Originally published at Bookpage.
In the not-too-distant future, climate change has turned the Colorado River Basin into a dust bowl. California, Nevada and Arizona wage hot and cold war over aquifers, dams and water rights. The wealthiest 1 percent live in lush, self-sustaining “arcologies” (architecture + ecology), while the cities and suburbs of old are riddled with crime and desperation.
California has the upper hand thanks to foreign water corporations, and Arizona is a militarized backwater. But the most powerful woman in Las Vegas—Catherine Case—has a secret weapon named Angel Velasquez. He’s one of her “water knives,” soldiers trained to secure fresh water resources by any means necessary.
“Angel wondered what the river looked like back when it still ran free and fast…Children down in the Cartel States grew up and died thinking that the Colorado River was as much a myth as the chupacabra that Angel’s old abuela had told him about. Hell, most of Utah and Colorado weren’t allowed to touch the water…”
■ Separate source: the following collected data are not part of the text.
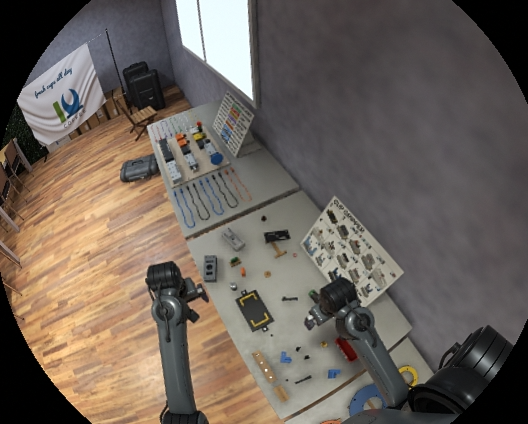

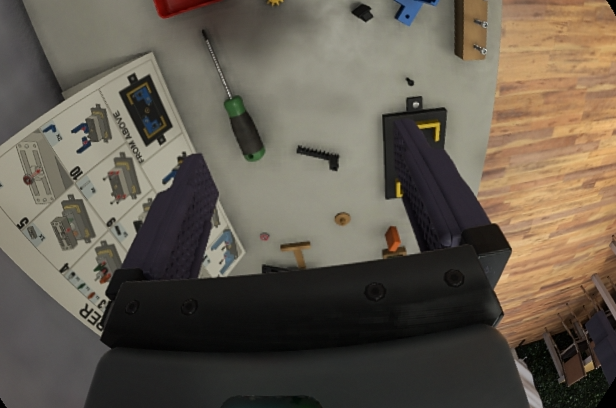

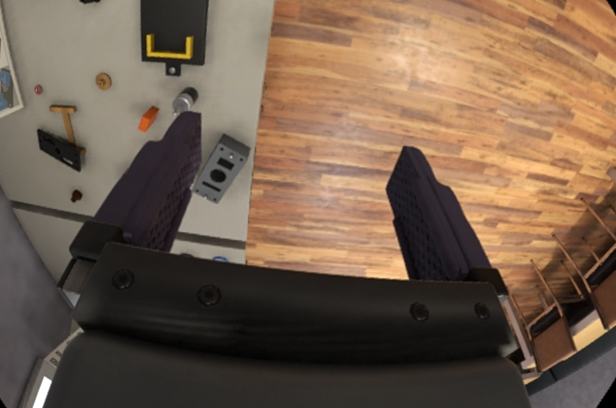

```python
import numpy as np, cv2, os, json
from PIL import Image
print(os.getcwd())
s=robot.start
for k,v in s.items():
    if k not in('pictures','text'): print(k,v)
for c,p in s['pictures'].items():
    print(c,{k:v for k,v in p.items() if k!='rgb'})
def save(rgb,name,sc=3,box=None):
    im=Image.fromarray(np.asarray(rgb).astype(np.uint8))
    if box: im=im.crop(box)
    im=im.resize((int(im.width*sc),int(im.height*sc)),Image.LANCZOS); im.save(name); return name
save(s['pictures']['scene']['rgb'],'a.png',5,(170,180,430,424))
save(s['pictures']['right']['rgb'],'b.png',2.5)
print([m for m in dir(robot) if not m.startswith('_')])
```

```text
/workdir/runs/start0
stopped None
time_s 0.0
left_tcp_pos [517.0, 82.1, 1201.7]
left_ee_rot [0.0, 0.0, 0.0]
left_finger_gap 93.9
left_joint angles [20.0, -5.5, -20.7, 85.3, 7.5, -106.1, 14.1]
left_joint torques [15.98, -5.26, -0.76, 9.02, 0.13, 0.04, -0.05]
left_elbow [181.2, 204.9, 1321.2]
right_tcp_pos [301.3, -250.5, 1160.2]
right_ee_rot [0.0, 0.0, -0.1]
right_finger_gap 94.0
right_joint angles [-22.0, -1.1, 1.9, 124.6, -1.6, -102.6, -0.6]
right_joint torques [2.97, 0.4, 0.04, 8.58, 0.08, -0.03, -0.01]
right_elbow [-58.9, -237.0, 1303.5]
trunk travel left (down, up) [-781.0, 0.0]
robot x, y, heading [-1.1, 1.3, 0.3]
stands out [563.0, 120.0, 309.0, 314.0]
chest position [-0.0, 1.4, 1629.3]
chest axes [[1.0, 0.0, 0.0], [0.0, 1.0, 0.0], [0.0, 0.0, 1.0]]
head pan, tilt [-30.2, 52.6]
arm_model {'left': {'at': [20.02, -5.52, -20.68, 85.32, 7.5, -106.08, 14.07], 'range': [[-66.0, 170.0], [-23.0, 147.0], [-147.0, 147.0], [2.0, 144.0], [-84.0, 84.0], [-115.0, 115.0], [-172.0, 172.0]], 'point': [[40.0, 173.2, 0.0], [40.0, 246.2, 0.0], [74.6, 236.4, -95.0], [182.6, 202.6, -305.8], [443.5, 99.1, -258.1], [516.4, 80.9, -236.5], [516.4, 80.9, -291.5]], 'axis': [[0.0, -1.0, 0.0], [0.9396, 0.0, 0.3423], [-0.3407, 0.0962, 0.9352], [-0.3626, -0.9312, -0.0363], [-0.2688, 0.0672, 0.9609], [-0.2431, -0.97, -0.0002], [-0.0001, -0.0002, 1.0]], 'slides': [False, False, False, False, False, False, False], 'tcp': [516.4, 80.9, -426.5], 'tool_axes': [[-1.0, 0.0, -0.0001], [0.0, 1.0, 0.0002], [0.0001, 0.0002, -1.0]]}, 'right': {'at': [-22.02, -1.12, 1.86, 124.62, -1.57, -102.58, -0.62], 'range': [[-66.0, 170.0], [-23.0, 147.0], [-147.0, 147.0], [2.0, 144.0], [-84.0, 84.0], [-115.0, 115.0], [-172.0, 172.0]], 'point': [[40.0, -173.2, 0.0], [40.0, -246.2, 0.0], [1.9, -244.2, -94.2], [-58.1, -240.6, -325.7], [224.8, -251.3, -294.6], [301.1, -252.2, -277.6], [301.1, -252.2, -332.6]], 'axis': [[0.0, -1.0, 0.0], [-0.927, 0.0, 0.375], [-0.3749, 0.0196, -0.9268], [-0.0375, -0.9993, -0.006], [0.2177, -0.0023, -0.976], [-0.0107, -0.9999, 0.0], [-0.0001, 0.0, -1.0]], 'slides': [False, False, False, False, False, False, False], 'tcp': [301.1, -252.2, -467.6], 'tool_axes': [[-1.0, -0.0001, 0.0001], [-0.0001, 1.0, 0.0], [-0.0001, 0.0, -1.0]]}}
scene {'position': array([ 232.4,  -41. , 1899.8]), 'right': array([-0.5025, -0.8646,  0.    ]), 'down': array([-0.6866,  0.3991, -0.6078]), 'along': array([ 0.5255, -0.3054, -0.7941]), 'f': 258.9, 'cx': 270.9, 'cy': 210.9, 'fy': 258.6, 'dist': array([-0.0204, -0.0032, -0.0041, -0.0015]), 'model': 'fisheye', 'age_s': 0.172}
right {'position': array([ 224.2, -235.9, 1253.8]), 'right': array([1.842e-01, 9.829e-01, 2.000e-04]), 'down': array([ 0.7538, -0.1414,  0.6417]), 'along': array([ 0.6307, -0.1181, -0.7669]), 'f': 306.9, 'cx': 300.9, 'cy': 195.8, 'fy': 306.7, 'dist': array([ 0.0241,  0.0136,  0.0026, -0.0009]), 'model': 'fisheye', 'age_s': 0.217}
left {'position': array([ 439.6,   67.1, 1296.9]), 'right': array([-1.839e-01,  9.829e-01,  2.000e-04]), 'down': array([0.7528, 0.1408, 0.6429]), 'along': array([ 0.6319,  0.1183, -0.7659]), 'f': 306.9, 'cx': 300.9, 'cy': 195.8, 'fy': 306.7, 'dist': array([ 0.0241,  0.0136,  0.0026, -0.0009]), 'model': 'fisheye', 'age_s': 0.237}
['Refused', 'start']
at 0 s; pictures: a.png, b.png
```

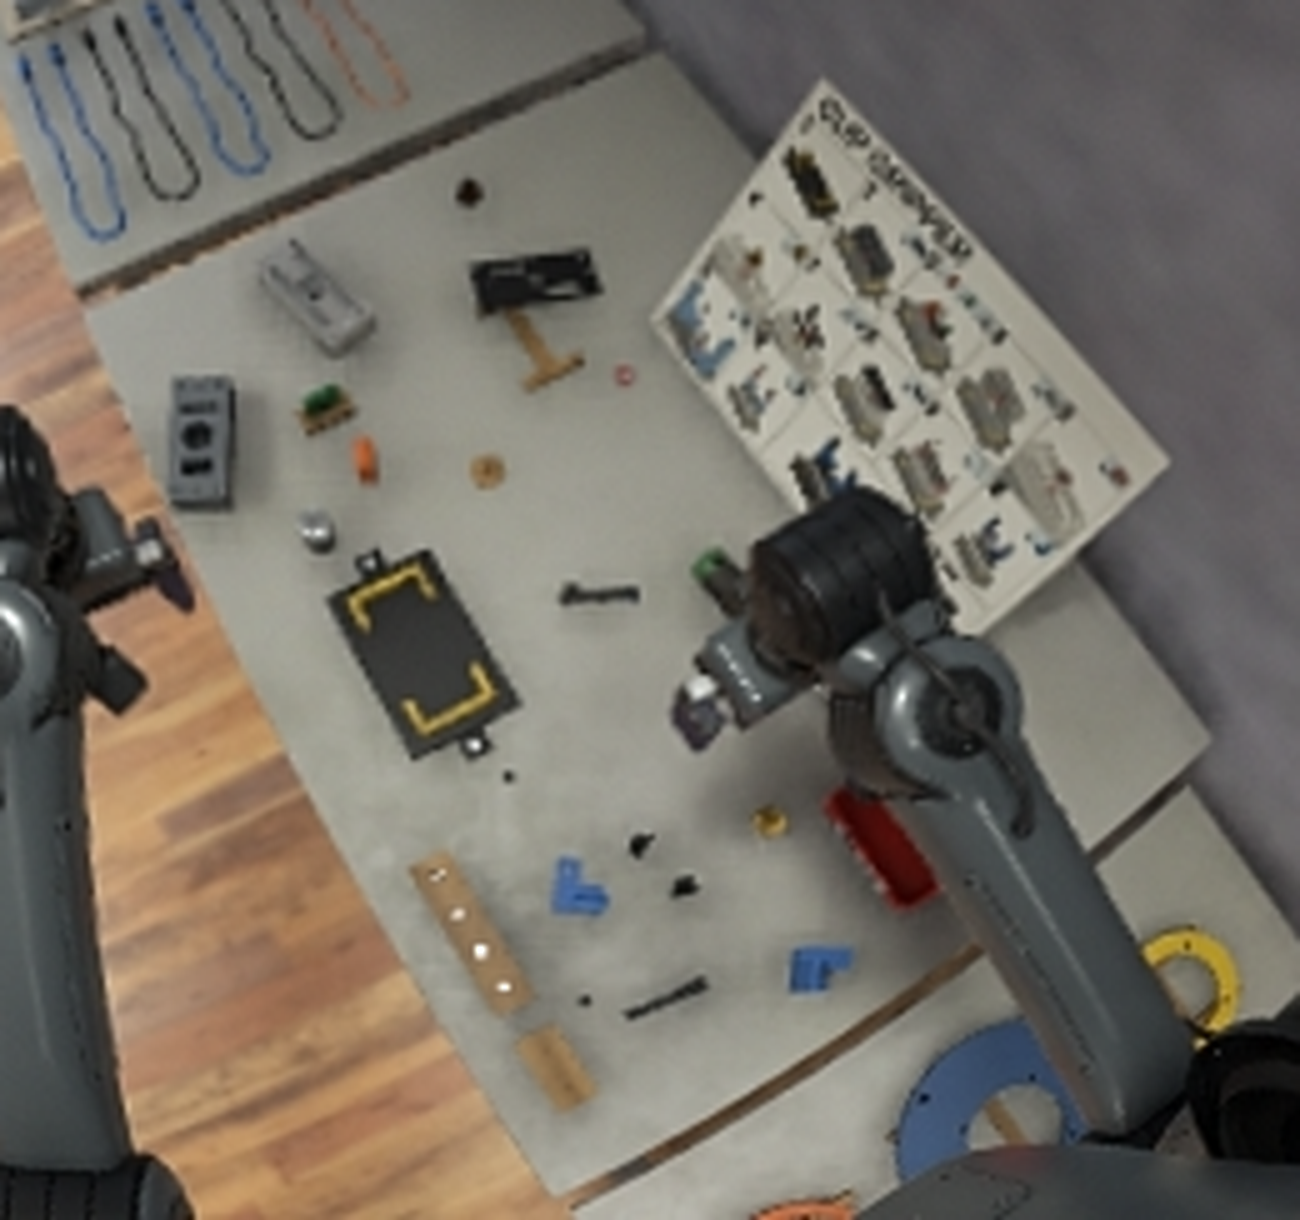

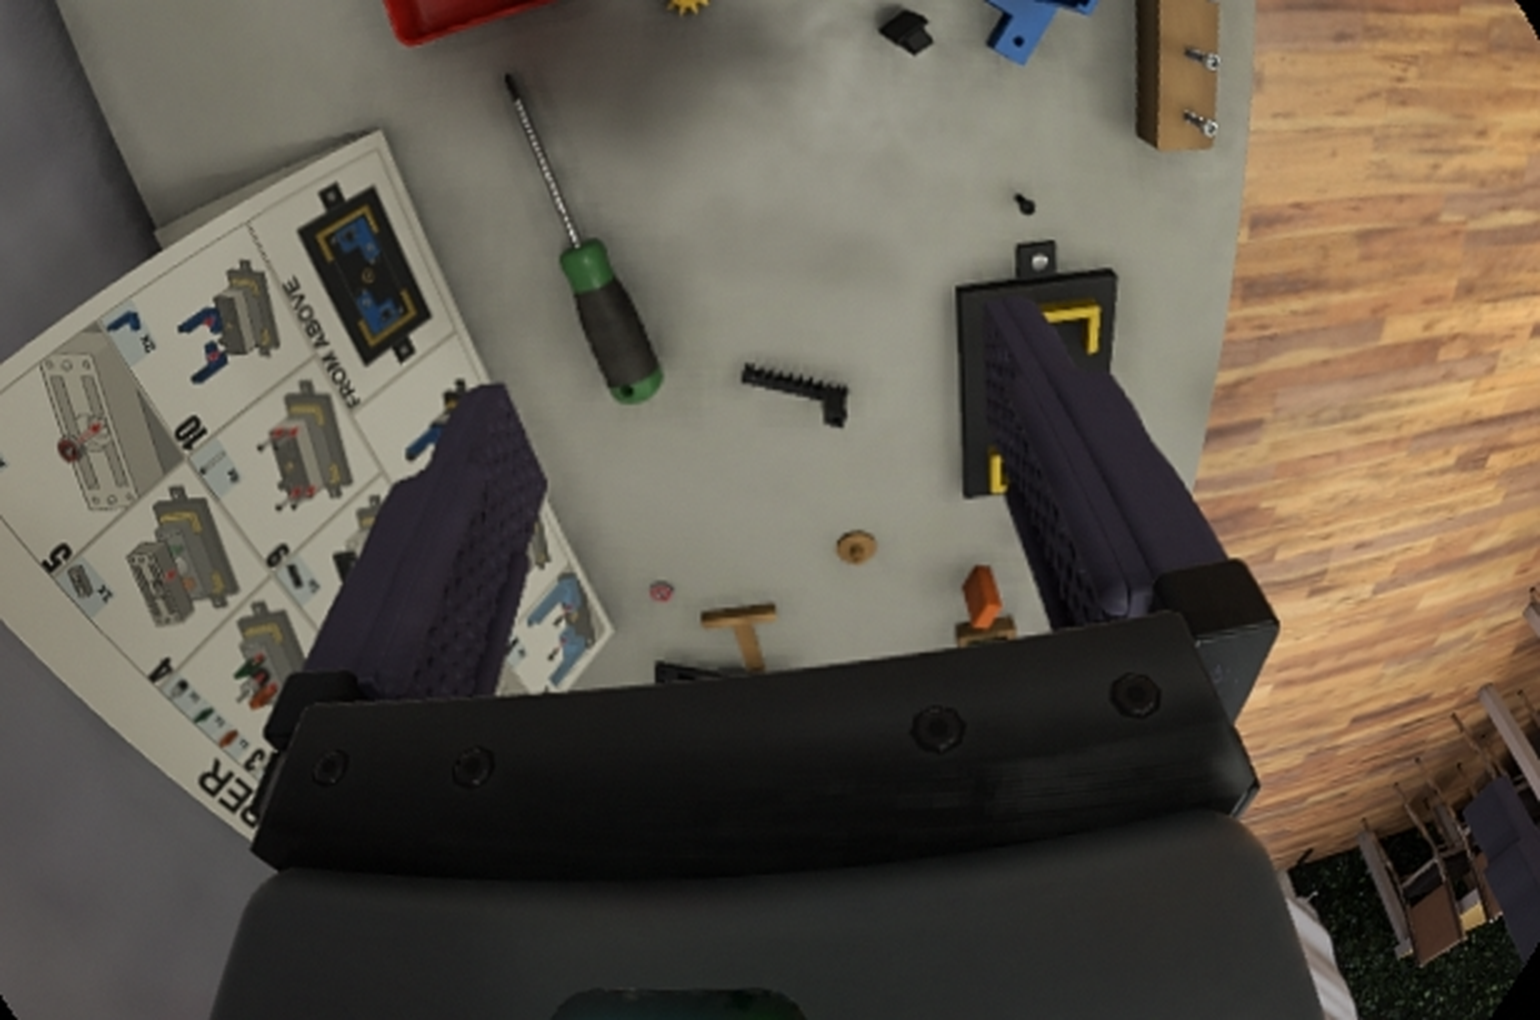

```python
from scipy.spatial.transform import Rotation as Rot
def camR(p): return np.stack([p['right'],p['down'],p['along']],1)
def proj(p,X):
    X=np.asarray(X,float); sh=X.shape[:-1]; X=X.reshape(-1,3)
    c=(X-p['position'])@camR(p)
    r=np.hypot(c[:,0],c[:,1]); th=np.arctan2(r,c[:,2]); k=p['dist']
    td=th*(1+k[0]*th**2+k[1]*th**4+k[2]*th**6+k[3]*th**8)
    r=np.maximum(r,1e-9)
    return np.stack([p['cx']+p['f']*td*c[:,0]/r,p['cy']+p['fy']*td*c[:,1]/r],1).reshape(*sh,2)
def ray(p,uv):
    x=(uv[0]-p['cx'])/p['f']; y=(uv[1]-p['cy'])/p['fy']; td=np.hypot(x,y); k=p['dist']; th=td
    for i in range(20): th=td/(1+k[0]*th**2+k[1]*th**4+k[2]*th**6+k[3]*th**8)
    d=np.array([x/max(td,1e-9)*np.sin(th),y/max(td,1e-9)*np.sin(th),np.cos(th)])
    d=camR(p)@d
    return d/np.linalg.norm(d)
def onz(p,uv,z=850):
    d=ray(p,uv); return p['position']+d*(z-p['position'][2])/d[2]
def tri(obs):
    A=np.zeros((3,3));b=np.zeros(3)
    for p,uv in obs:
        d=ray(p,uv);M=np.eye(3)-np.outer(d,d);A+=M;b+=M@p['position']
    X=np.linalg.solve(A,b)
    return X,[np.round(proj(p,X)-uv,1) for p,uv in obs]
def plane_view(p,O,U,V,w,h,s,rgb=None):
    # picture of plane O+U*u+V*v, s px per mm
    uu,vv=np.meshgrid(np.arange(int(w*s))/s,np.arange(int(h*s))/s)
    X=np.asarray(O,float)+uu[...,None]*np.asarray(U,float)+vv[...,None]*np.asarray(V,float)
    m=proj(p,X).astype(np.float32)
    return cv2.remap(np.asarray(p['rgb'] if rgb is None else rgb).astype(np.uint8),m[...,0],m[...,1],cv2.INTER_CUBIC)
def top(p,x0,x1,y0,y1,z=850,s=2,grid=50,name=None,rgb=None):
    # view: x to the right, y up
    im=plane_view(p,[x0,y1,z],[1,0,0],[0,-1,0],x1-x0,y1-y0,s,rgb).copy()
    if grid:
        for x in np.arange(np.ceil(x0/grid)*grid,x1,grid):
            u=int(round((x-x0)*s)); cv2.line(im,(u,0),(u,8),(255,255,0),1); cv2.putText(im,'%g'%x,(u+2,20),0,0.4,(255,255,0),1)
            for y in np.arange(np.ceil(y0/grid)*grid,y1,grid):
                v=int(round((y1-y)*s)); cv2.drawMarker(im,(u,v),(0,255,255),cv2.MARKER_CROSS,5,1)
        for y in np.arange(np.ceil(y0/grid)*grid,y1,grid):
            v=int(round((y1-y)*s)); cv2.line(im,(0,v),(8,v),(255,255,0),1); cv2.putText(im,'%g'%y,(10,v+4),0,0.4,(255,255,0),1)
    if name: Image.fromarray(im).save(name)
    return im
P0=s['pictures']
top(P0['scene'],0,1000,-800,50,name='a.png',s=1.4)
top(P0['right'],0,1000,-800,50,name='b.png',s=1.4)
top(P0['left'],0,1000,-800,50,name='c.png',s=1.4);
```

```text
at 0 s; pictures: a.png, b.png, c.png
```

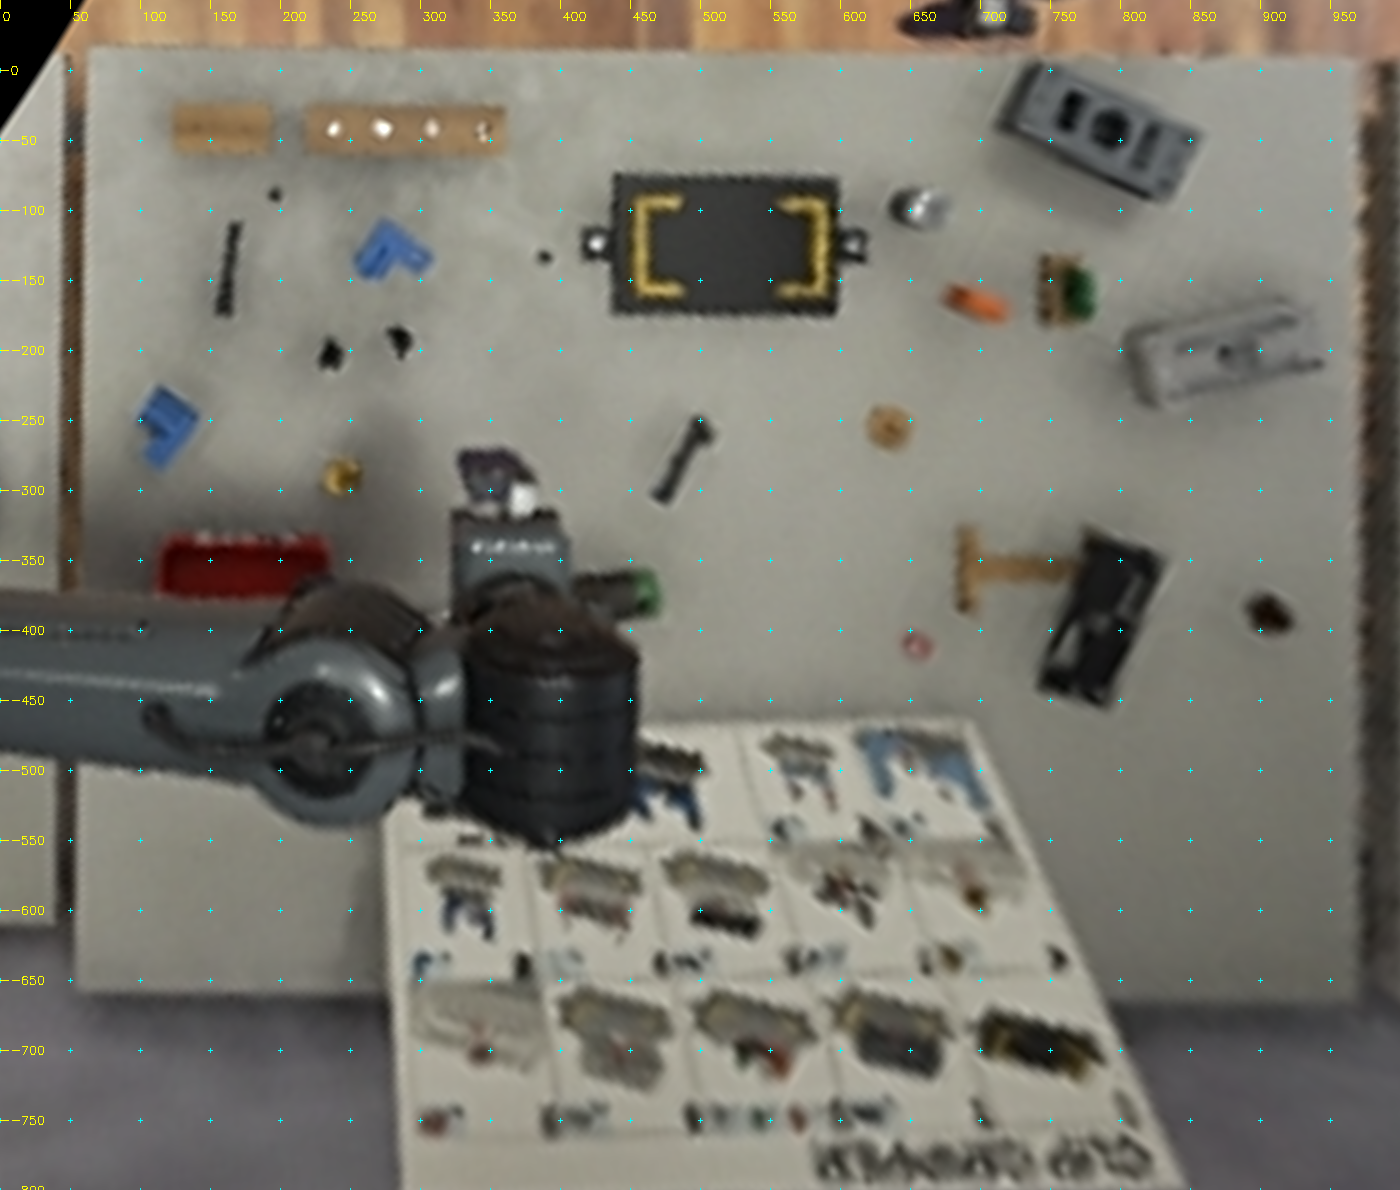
Angel is sent to investigate a potentially game-changing source of water in the most unlikely of places: Phoenix. There, his fate becomes entwined with those of a determined journalist and a teenage refugee from Texas. Together, they follow the trail of a near-mythical artifact that could shift the balance of power in the war for water.
Bacigalupi’s nightmarish vision of a dystopian America ruined by greed, bureaucracy and environmental disaster is both horrifying and prescient. It takes a few chapters to gather momentum and orient the reader, but once the story finds its stride, the pages turn themselves. The Water Knife is a thoughtful, frightening, all-too-likely vision of the future.